Attempts to determine from local officials when construction on the new Taco Bell restaurant will begin were not successful by press time this week.
“The Servicemen’s Club was not being utilized in the best fashion that it should have been utilized,” Camptown VFW Post 1941 Senior Vice Commander William Powell said Saturday, May 13, during a Mother’s Day breakfast event.
Powell and former Camptown VFW Post Commander Lewis Johnson said their goal is to pass their skills on younger generations and individuals or groups in the community that could benefit from them. He said he doesn’t “want to die with them.”
“Each one teach one,” said Powell. “We’re all born teachers, so we’ve got to give back.”

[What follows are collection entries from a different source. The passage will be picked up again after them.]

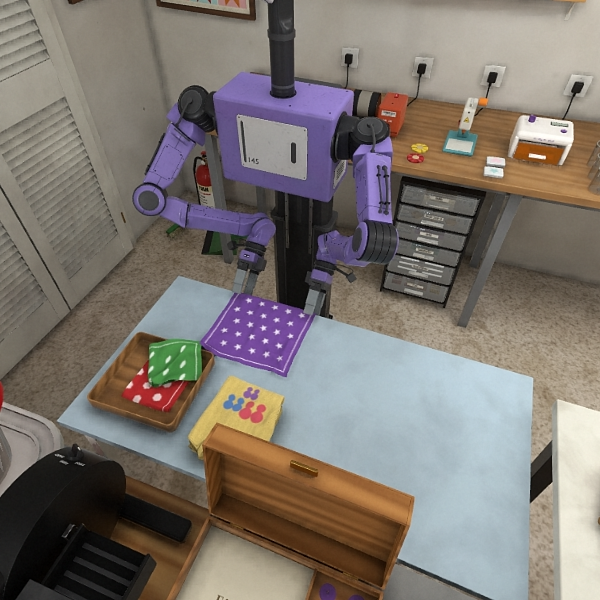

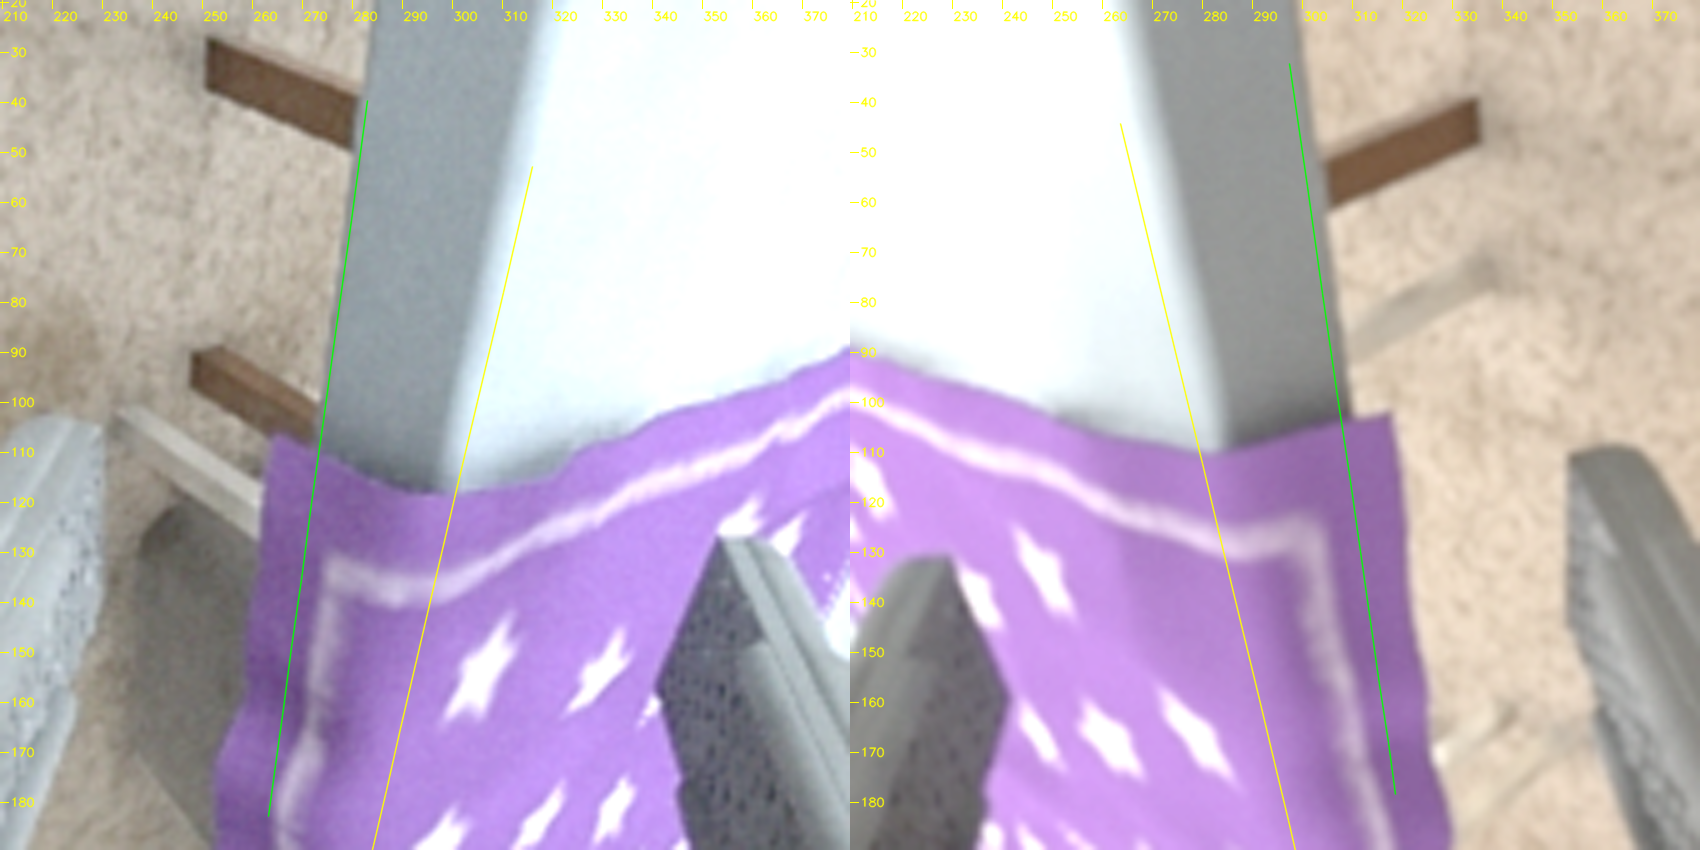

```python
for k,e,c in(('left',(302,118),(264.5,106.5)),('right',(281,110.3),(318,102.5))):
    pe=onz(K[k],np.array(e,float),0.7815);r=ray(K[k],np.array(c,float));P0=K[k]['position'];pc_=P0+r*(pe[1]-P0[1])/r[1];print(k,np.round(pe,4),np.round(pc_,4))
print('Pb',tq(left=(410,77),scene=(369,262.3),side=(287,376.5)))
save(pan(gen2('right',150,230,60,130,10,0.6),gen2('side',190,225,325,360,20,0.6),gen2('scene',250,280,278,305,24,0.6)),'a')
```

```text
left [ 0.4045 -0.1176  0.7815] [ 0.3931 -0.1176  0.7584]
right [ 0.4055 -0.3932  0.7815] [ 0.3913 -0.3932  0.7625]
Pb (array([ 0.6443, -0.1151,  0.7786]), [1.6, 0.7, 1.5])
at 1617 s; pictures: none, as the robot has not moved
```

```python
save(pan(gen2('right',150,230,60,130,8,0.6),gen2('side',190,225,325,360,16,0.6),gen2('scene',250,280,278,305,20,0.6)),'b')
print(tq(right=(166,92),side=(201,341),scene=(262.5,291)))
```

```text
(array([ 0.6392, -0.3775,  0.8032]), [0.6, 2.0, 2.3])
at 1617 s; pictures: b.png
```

“It’s a shame that we’re going to lose the facility, but we tried to take steps to stop the procedures that were going on,” Johnson said Sept. 3, 2016, after Brenda Jenkins of the Volunteer Network for Veterans group tried to mount a last-ditch effort to save the old building with a failed attempt to have it designated a historical site. “What happened was, there were a lot of things that were not in play. We met with Brenda, so we went out there in support of her. The main thing is they couldn’t prove that the building was historical and, because they couldn’t prove that land and site were historical, they couldn’t stop the deal.”
Jenkins could not be reached for comment about the Servicemen’s Clubhouse demolition by press time this week.